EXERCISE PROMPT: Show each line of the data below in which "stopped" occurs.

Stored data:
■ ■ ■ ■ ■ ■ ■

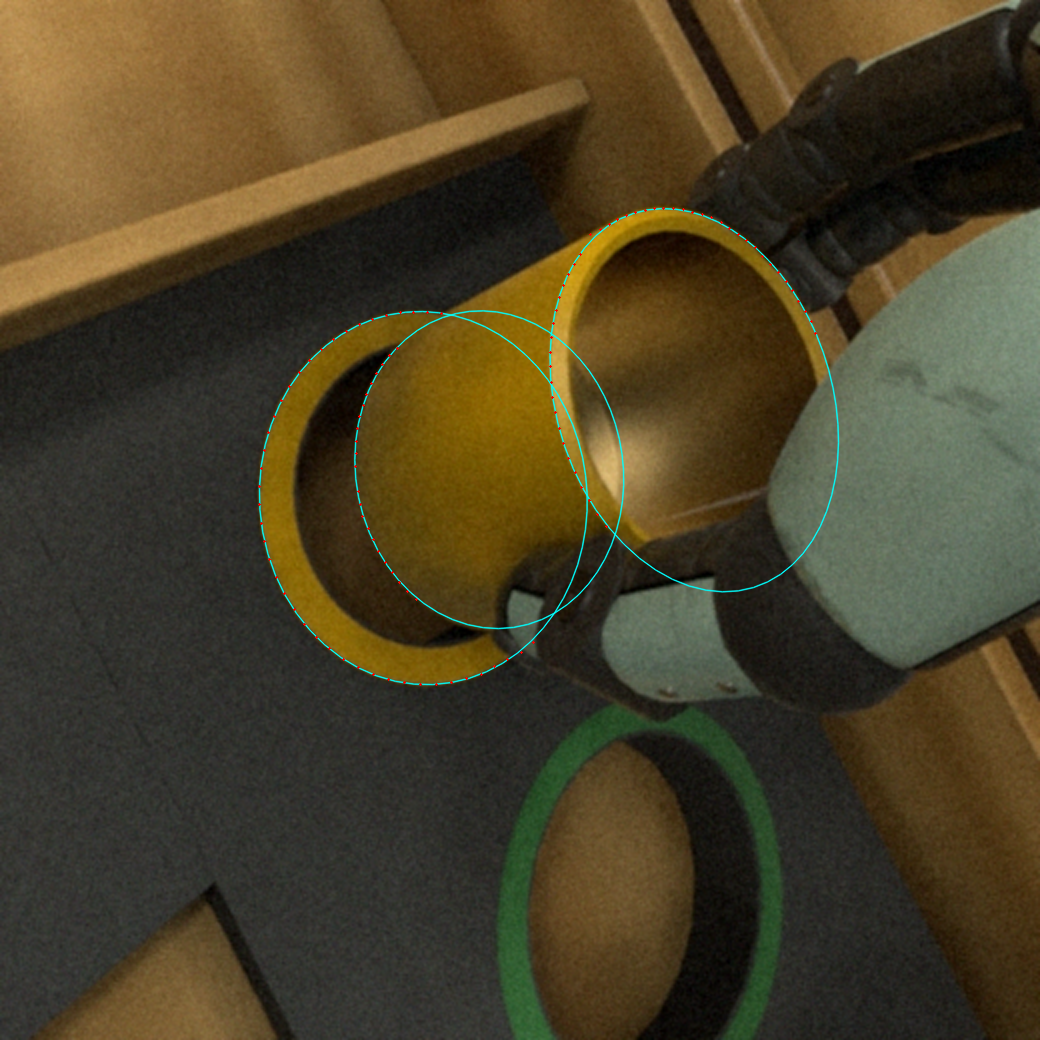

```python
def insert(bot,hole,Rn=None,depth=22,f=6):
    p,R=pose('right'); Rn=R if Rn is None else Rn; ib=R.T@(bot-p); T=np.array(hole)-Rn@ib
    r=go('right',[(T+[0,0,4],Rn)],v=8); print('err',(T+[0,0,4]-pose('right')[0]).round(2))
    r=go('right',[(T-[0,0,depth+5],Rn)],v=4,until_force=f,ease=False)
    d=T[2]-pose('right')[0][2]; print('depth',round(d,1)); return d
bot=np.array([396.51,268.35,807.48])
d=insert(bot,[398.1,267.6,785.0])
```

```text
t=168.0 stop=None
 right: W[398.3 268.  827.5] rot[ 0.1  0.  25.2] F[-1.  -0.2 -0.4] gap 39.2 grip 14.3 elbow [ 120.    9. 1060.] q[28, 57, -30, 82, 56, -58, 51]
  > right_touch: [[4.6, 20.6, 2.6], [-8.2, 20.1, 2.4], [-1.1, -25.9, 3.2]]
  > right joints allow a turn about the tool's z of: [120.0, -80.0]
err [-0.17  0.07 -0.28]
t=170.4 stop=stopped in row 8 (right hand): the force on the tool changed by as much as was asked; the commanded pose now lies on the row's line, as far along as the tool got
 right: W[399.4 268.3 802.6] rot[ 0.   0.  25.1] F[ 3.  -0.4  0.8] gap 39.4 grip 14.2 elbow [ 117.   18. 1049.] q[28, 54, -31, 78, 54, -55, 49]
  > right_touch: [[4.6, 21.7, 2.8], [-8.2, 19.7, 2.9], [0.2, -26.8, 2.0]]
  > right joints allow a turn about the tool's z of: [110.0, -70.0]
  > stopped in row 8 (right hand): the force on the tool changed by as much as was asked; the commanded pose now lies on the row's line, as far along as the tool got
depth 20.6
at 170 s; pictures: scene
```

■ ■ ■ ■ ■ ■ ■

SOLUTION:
t=170.4 stop=stopped in row 8 (right hand): the force on the tool changed by as much as was asked; the commanded pose now lies on the row's line, as far along as the tool got
  > stopped in row 8 (right hand): the force on the tool changed by as much as was asked; the commanded pose now lies on the row's line, as far along as the tool got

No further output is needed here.